Quinze années plus tard, le 11 juin 1785, Ducis en parlant de la Savoie, écrivait à son ami Deleyre de Chambéry :
« …Avant de quitter la Savoie, j’ai voulu aller visiter le désert de la Grande-Chartreuse… Il lui parle « …de cette maison de paix où Rousseau a été avec l’abbé Rozier, apportant avec lui la moisson qu’il avait faite en route sur les montagnes… ».
« …Je vous avoue, mon cher ami », écrit alors Ducis en pensant à Rousseau, « que toutes ces idées de fortune, de gloire, de femmes, de plaisirs, tout ce tumulte de la vie, tout ce tapage qui est dans nos yeux, nos oreilles, notre imagination restent à l’entrée de ces déserts pour nous rappeler à nous-mêmes, à la nature et à son auteur. »
A Monquin
Pauvres aveugles que nous sommes !
Ciel démasque les imposteurs
Et force leurs barbares cœurs
A s’ouvrir aux regards des hommes.
28 17 70[3] 1
Vous m’avez envoyé, Monsieur, une très belle pièce à laquelle j’applaudis bien sincèrement.
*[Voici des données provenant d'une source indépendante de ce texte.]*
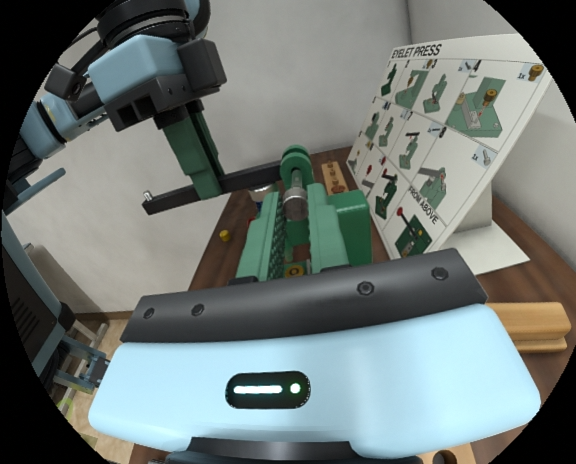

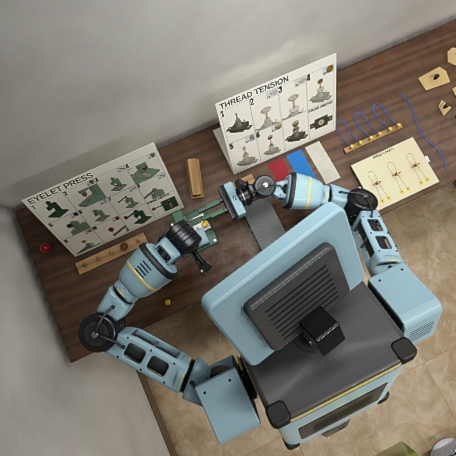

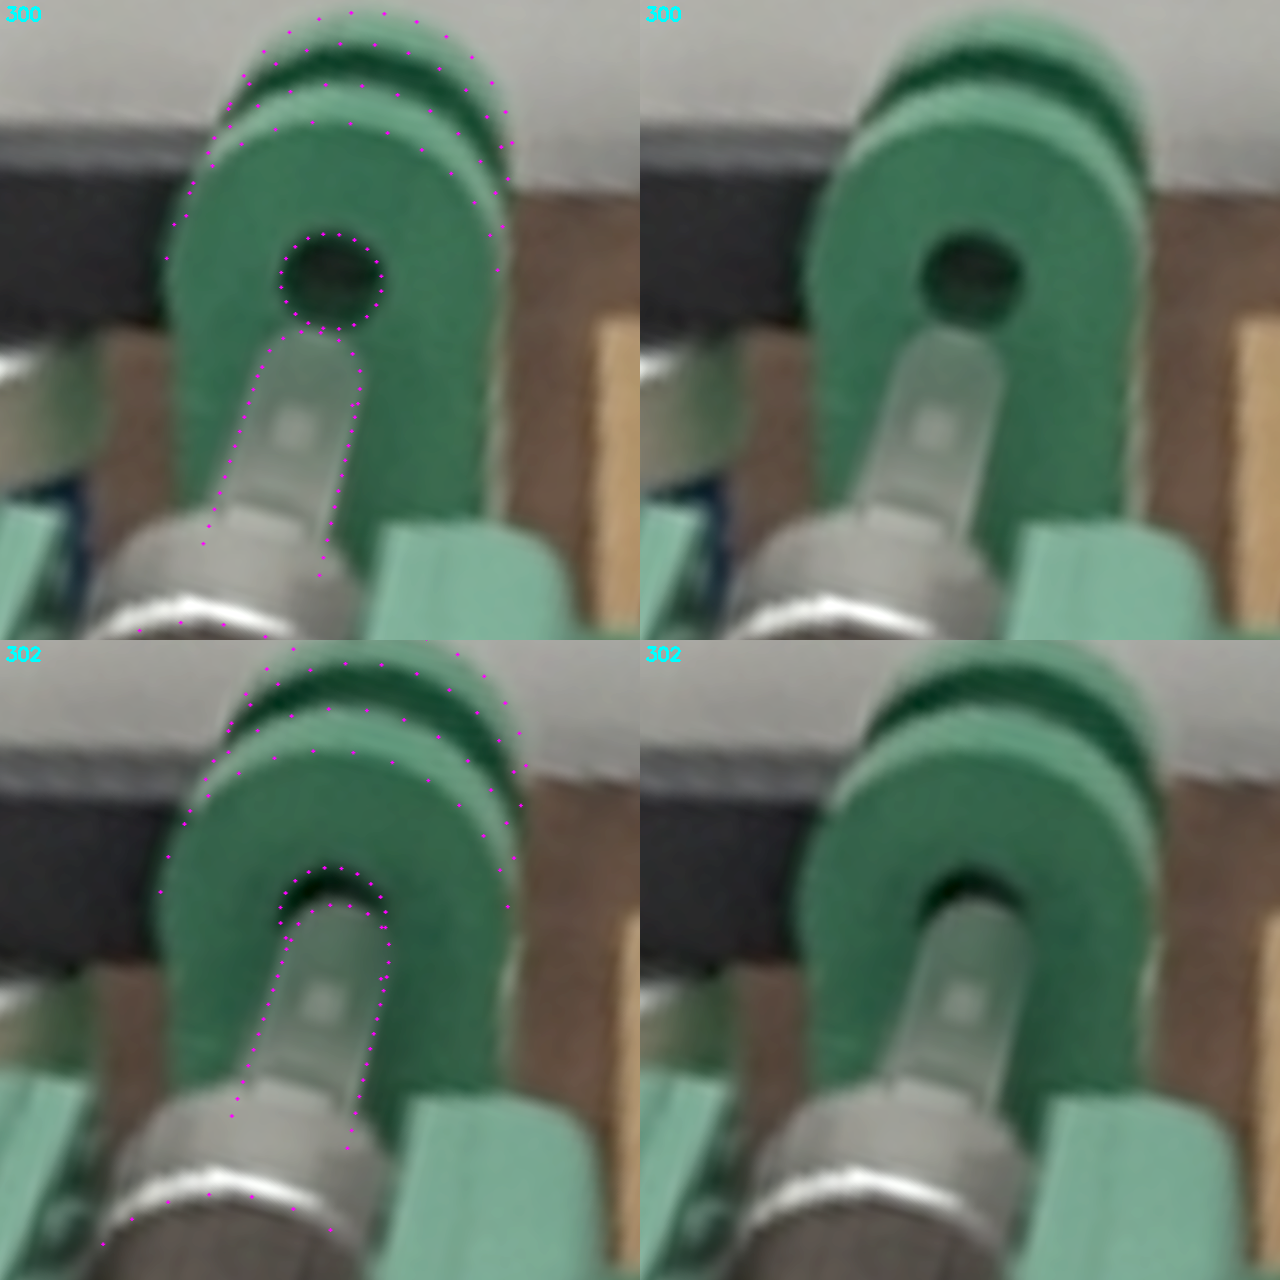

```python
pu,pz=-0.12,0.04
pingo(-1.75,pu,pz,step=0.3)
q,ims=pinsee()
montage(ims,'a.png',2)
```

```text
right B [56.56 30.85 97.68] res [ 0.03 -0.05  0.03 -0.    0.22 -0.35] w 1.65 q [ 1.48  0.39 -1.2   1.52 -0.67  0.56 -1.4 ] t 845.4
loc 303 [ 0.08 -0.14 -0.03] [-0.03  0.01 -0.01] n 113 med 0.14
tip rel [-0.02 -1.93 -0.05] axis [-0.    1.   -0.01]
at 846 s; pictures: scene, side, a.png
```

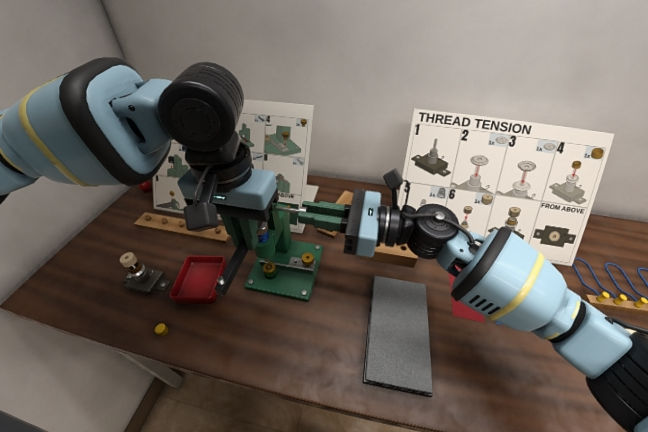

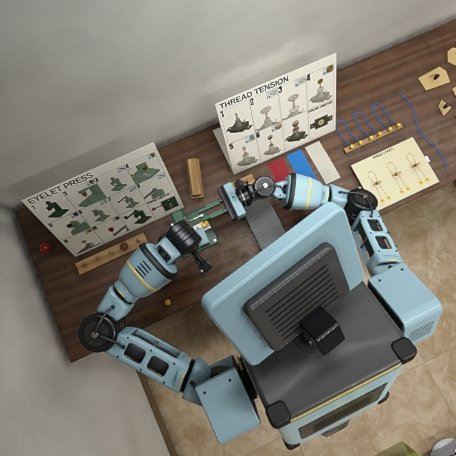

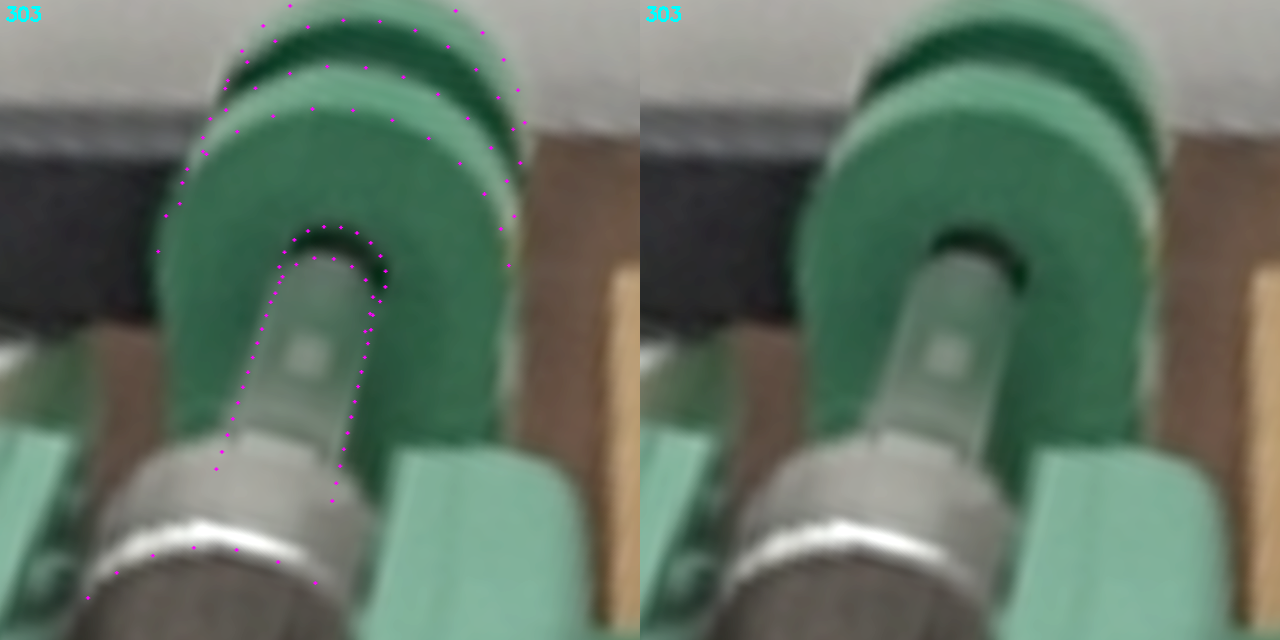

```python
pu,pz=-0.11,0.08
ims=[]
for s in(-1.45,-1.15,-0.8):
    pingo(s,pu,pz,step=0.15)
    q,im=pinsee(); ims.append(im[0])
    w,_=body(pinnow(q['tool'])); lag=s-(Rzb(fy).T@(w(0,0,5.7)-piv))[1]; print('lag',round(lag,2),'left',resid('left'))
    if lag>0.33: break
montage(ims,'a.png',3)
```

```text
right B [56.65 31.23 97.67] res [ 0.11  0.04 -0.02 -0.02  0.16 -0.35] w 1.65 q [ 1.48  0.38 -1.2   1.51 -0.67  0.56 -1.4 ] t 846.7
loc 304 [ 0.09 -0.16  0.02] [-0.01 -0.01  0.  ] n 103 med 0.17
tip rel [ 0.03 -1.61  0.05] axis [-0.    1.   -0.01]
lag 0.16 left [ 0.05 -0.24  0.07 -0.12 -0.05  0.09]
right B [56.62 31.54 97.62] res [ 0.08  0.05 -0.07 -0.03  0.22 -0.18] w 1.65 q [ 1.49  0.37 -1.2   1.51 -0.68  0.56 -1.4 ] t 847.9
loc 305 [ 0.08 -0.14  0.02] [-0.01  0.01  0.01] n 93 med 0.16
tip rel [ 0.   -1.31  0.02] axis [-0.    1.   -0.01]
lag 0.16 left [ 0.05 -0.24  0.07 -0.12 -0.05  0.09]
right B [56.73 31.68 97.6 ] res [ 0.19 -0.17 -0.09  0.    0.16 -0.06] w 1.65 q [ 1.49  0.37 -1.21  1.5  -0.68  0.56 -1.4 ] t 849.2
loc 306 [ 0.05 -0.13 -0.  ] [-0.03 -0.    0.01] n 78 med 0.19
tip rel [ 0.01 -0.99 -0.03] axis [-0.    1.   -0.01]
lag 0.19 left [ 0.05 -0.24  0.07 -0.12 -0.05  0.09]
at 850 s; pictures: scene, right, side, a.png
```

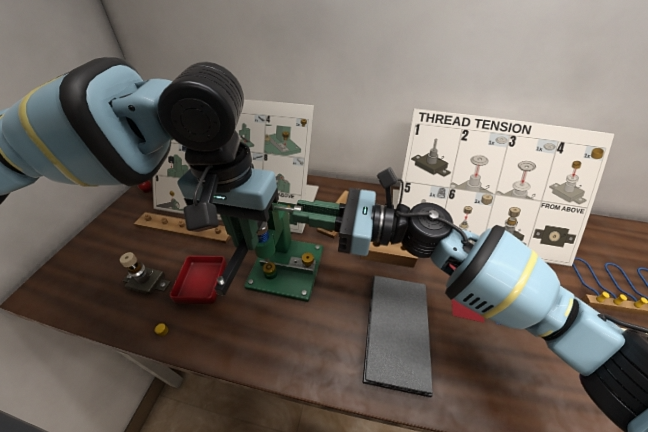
Vous m’exprimez en fils qui a des entrailles l’attendrissement et de vos parens et de vous mêmes au tableau de la piété filiale que vous leur avez présenté ; c’est un sentiment que j’étais fait pour gouter comme eux et vous, mais dont m’ont privé mes malheurs et mes fautes. Votre lettre me plaît et me touche. Vous vous déclarez peu savant : ah tant mieux ! Soyez toujours homme : étudiez cultivez la nature, ne parlez que d’après elle, et laissez les livres. Vous êtes l’ami de M. l’abbé de Cesarge ; j’en suis bien aise pour l’un et pour l’autre. Il est aimable ; je le crois bien né ; j’aurai toujours part à sa bienveillance, s’il me rend celle que j’ai pour lui. Veuillez, Monsieur, lui faire mes salutations et les recevoir.
- ↑ Cf. Annales J. J. Rousseau, t. XV : L. J. Courtois, Chronologie critique, p. 207, note 3.
- ↑ Möbius. J. J. Rousseau’ Krankheitsgeschichte, Leipzig, 1889 ; Châtelain, La folie de J. J. Rousseau, Neuchâtel, 1890.
- ↑ Cette date se lit : 28 janvier 1770. Plusieurs lettres de Rousseau écrites cette année-là sont datées de la même façon et précédées des mêmes vers. Cf. Correspondance générale, t. XIX, p. 215. Voir aussi ci-dessus, p. 171.